Hello. I’m interested in reaching out through email to a small museum with a question I had about an item in their collection (this is the museum in question: [http://www.hamasuuki.org/home/index\_e.html](http://www.hamasuuki.org/home/index_e.html)). This is my first time doing this and I want to make sure I don’t commit any major faux pas in this process; I was hoping someone here might give me direction on how to go about this.
My main questions are:
* Would this be considered an appropriate way to contact a museum with this sort of inquiry?
* I do not speak Japanese, should I write my email in English only or include a translation to potentially ease communication?
* Are there any email etiquette rules that I should know about?
3 comments
It looks like this is a translation or transcription request, so I’ve automatically removed your post. Please post to /r/translator instead.
*I am a bot, and this action was performed automatically. Please [contact the moderators of this subreddit](/message/compose/?to=/r/japanese) if you have any questions or concerns.*
It looks like this post hasn’t been removed, so I’d say to definitely translate it and send both language versions in one email, with the Japanese translation first. Explain that that is a translation. I personally think that DeepL.com is the best.

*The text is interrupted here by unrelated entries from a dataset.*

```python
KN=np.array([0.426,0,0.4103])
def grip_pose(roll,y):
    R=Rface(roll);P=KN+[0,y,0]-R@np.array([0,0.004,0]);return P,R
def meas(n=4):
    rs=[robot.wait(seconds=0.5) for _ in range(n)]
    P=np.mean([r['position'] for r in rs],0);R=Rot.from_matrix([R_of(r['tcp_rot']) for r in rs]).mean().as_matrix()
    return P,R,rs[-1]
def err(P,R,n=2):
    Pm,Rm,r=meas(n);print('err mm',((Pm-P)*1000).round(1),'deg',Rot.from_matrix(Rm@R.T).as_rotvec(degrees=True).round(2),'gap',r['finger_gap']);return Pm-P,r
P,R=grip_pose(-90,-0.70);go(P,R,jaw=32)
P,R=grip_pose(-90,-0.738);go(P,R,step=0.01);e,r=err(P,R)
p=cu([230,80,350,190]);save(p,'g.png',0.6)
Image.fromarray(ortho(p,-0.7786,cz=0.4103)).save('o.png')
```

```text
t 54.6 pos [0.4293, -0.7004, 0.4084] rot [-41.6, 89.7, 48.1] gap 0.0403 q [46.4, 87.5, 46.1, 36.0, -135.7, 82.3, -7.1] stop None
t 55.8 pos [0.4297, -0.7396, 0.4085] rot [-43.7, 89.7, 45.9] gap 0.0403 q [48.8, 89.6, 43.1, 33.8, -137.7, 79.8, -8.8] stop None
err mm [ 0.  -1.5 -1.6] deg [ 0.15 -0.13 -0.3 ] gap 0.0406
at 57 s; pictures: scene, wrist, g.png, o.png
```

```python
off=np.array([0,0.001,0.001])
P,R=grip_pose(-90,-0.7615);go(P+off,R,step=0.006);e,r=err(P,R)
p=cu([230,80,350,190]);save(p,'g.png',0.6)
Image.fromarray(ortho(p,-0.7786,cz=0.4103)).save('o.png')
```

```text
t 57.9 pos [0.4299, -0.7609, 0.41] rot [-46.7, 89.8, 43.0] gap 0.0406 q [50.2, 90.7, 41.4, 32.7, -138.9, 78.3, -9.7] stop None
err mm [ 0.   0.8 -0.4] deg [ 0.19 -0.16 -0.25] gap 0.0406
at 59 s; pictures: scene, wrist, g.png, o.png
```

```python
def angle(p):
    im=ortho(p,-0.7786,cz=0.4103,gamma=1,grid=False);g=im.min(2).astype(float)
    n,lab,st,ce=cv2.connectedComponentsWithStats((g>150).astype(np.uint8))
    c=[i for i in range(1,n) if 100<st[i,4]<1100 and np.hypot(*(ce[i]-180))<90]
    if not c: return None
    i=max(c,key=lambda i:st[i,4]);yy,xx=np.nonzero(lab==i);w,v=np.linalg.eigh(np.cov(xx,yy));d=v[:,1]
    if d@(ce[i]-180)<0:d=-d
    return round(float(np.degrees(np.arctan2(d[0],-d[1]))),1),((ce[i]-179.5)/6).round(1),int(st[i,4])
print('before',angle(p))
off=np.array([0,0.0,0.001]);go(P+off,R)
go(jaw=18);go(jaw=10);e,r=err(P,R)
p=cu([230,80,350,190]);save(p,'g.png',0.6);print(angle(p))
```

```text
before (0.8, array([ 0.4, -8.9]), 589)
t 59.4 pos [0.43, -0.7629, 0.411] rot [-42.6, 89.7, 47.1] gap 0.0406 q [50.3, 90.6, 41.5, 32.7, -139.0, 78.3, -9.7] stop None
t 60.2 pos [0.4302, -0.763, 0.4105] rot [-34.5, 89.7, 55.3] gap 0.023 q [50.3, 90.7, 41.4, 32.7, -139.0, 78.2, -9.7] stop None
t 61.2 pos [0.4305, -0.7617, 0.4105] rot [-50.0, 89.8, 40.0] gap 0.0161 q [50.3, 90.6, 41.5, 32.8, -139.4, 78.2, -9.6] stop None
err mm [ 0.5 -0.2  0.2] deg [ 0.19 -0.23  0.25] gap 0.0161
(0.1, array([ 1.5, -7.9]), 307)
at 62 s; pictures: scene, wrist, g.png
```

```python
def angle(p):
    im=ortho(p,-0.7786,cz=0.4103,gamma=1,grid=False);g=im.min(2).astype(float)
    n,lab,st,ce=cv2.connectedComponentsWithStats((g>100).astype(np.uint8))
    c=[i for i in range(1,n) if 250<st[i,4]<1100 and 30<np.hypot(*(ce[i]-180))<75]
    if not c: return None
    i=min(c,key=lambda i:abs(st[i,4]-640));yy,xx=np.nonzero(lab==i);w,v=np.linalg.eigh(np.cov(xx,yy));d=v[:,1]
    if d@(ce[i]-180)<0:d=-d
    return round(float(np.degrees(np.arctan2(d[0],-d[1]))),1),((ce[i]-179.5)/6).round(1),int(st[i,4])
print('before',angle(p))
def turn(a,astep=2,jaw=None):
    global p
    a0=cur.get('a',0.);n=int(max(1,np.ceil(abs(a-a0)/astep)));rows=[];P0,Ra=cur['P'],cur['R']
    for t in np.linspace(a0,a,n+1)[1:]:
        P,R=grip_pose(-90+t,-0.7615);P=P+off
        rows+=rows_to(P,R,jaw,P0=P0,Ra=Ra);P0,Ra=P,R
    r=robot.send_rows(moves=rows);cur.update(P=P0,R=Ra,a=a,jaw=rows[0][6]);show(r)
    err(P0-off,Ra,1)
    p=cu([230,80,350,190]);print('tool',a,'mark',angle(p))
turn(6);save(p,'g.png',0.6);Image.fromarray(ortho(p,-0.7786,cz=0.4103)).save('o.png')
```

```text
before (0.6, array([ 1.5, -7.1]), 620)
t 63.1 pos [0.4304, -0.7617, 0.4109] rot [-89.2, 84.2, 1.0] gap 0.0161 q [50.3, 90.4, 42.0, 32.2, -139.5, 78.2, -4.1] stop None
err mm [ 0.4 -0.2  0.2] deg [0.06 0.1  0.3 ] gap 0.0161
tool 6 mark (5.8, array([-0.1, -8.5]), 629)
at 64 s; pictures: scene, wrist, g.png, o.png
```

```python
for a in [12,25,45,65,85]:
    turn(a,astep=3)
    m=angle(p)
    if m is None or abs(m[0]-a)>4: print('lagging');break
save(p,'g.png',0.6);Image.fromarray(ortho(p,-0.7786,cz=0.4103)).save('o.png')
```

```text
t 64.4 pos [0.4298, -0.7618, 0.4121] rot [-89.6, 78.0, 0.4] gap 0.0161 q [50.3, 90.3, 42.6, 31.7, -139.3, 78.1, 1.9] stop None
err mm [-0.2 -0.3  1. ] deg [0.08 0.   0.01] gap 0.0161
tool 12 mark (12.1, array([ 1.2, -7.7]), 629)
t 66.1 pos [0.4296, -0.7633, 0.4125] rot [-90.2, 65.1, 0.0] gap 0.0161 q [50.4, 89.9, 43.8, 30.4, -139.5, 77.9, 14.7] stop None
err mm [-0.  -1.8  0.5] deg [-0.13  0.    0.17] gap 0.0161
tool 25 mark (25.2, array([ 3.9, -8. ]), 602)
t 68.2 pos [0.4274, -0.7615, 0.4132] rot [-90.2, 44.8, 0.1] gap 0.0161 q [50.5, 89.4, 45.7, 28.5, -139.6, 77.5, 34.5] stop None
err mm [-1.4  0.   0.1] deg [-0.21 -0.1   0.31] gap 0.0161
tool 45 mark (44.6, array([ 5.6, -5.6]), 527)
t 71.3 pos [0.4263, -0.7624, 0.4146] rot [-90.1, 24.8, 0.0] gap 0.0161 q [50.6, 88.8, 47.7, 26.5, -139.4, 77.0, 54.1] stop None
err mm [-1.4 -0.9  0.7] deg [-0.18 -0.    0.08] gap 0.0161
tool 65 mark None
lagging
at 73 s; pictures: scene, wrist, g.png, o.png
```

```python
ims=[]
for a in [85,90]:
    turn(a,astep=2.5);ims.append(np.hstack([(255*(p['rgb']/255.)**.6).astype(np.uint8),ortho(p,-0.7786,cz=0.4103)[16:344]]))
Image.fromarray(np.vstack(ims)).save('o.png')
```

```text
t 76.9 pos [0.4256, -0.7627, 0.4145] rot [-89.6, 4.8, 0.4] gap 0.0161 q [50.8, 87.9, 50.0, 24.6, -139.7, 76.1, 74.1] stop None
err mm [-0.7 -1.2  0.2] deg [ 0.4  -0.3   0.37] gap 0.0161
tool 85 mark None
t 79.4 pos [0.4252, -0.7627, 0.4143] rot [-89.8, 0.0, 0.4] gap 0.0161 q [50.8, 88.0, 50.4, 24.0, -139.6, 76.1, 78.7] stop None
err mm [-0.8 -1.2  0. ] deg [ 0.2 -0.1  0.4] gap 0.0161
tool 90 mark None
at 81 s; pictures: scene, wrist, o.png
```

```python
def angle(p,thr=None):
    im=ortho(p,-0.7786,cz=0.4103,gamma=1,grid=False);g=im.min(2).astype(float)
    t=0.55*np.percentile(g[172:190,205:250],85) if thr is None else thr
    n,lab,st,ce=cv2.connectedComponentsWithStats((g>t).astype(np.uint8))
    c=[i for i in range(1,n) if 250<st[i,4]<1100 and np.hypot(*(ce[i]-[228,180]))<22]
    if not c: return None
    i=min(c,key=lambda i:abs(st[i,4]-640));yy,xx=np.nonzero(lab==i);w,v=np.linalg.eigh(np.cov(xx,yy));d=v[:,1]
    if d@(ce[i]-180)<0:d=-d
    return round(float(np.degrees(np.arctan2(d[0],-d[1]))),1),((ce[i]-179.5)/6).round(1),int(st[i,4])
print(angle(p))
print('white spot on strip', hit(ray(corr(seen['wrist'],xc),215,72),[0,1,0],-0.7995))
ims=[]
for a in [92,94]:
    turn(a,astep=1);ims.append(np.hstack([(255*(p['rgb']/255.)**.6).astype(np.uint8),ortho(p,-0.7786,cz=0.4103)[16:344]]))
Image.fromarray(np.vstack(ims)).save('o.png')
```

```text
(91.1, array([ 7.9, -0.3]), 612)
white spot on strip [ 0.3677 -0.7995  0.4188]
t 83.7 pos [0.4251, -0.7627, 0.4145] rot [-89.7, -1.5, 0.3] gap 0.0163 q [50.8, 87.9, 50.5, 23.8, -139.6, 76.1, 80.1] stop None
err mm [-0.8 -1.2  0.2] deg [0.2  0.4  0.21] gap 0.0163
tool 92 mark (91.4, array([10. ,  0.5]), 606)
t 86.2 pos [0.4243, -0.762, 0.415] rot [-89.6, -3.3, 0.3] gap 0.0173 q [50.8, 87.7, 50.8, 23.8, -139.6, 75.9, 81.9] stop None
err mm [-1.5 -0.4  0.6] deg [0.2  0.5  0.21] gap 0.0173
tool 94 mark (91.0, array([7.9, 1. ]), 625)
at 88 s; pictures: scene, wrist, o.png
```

Just be polite in your English. Save that English version. Then take the Japanese translation and translate it back into English. If that translated English version sounds good to you, then use that Japanese version in the letter. If the English translation doesn’t sound good to you, then try to rewrite the original English version so that the Japanese version will sound right when translated back into English. I know it’s kind of complicated, but that will most likely get you a pretty good translation.
— Are there any email etiquette rules that I should know about?
art lovers, there are innumerable email ***rules for supplicants*** — someone making a request. dont used google trans. — too weak and will completely mess up the message. deepL does it better when set to JP polite mode. an eigo message will get you near zero. another approach: set up a language exchange with an eigo speaking JP art history student and ask for their help in shaping the messages. or go to the art school and explain your need. maybe, at a small cost, offer to pay such a person to work with you on this project. it will require a number of message to **navigate the museum system**.